Cristobal Villalobos Salas | Lunes 22 de julio de 2013
Enrico Letta, primer ministro italiano desde recientes fechas, publicó una carta en el diario “La Stampa”, como respuesta a la misiva de un lector de este histórico medio italiano, en la que pedía disculpas a la juventud italiana por verse obligada a emigrar fuera de las fronteras transalpinas a causa de la crisis y la recesión económica.
La carta, que no sirve en sí misma para absolutamente nada, es sin embargo un bonito gesto que, a pesar de pasar desapercibido en la prensa española, me ha llamado la atención. Enrico Letta, del que reconozco mi ignorancia con respecto a su política, a simple vista destaca por un par de cosas que, como español, me causan una sana envidia.
En primer lugar, Letta es el líder de un ejecutivo de coalición entre la centroizquierda, de la que él no era el líder, y la derecha de Berlusconi, un pacto propiciado por Giorgio Napolitano, jefe del Estado italiano, con el fin de superar la ingobernabilidad salida de las últimas elecciones al parlamento.
En segundo lugar, el político italiano ha entonado, como ya hemos comentado, un mea culpa “en nombre de la clase política” que aquí suena tanto a chino como el consenso entre los dos grandes partidos nacionales que hoy, sin duda con un afán cosmético, empiezan a hablar de pactos.
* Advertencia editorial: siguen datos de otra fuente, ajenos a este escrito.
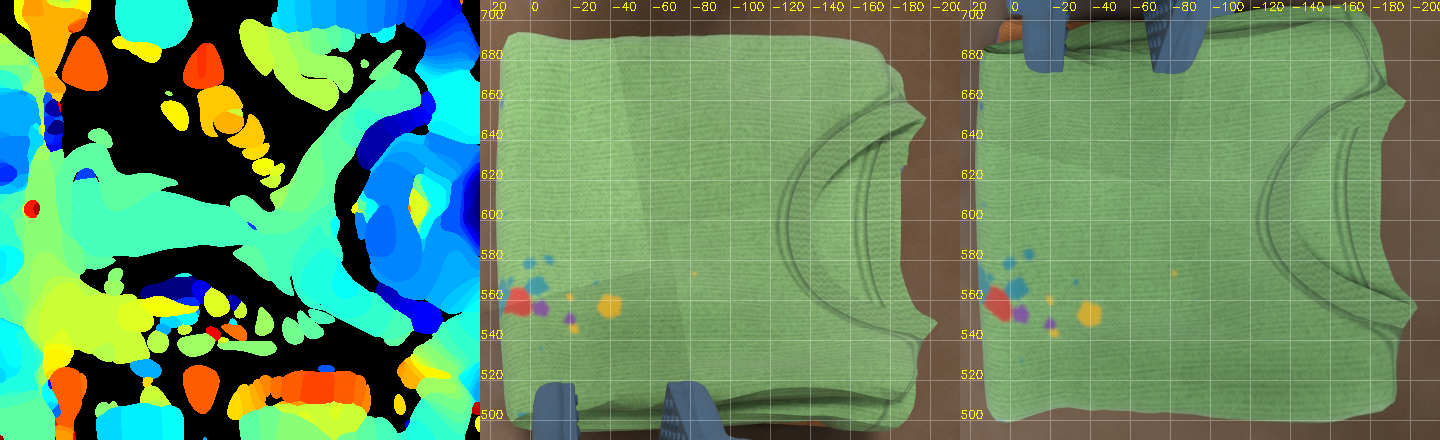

La carta publicada en “La Stampa”, la que ha provocado las disculpas del primer ministro, hablaba de un “país moribundo, sin esperanza y sin futuro”, en el que los amigos del lector que firma el texto han tenido que marcharse para poder ganarse la vida. Letta recoge el guante en el número siguiente del diario: pide perdón a los jóvenes, en nombre de todos los políticos, y de sus antecesores en el cargo, y promete agilizar el mercado laboral para luchar contra esta lacra que, en Italia, con un 12% de paro, está aún bien lejos de nuestra dramática situación pero que, por el contrario, parece que les duele más que a nosotros.
Mientras, en España, país del eufemismo y la falta de responsabilidad, los políticos se ponen de acuerdo en Andalucía sólo para subirse las dietas, luego han tenido que rectificar para esperar a una fecha más propicia, y González Pons, ese portavoz de club náutico, insulta a la inteligencia de la ciudadanía por pura torpeza: “No podemos decir que trabajar en la UE es trabajar en el extranjero”. Queda claro, también, que no podemos decir que ser político en la UE sea lo mismo que serlo en España.